Expression patterns of various sna-Ecol\lacZ reporter gene constructs have revealed that 2.8kb of sna 5' flanking sequence contains most of the cis-regulatory elements responsible for both the early and late phases of normal sna pattern.
sna proposed to be a target of the dl morphogen. A sna repressor site has been found in the neural ectoderm expression region (NEE) of rho. Disruption of sna binding site causes derepression of rho expression in the ventral region therefore sna is responsible for establishing the mesoderm/neurectoderm boundary before gastrulation.
The zygotically acting DV genes repress ac expression within specific DV domains.
Sequence alignments of orthologous fragments of hb, Kr and sna from a variety of arthropods and other phyla show that amino acid differences are not normally correlated with evolutionary distance between respective species. Amino acids directly involved in DNA binding are the most conserved, and binding specificity of a hb finger from different species is not changed.
The expression of sna RNA and protein throughout embryogenesis has been studied.

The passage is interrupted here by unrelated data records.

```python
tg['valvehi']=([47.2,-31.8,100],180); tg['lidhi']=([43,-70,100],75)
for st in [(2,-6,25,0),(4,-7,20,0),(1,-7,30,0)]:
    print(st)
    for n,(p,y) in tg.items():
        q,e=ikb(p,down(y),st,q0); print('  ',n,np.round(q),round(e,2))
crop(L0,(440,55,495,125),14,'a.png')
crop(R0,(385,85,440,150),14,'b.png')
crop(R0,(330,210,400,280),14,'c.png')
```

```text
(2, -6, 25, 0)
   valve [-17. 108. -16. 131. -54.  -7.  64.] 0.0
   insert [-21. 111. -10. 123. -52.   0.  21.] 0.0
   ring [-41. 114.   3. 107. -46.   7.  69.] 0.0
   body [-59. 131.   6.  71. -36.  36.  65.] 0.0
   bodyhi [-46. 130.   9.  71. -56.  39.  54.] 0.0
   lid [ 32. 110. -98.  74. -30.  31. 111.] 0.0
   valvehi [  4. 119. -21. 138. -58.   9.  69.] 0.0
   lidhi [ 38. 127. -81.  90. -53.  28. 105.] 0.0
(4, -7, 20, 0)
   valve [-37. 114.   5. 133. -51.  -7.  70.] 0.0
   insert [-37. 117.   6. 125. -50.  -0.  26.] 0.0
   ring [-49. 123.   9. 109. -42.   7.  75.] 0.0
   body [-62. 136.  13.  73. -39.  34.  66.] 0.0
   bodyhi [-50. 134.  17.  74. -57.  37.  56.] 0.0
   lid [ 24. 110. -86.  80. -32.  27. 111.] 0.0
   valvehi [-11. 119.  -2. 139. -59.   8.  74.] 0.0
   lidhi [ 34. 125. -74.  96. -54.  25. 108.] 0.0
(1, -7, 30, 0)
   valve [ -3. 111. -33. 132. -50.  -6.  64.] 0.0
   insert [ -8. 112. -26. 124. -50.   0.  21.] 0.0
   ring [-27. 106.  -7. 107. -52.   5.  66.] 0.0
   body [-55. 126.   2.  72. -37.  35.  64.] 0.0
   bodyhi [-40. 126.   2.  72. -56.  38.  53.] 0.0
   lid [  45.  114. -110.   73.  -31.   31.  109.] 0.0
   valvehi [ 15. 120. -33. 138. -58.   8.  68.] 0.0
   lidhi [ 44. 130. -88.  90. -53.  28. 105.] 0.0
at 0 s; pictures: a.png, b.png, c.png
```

The effect of the terminal system on the expression of 2 zygotic genes involved in dorsoventral patterning, sna and dpp, is mediated by a reduction in dl activity by the terminal system. Due to this interaction the poles adopt a more dorsalised fate than their counterparts in the middle of the embryo.
sna prevents expression in the mesoderm of genes that are destined to be active only in more lateral or dorsal regions.
Mutations in zygotic ventral class gene sna interact with RpII140wimp.
In sna mutant embryos the ventral furrow fails to form at gastrulation resulting in an absence of all mesodermal derivatives in the mature embryo.
Polar expression of sna requires genes of the terminal group.
Zygotically active locus involved in the terminal developmental program in the embryo.
17 additional alleles are discussed but are not named.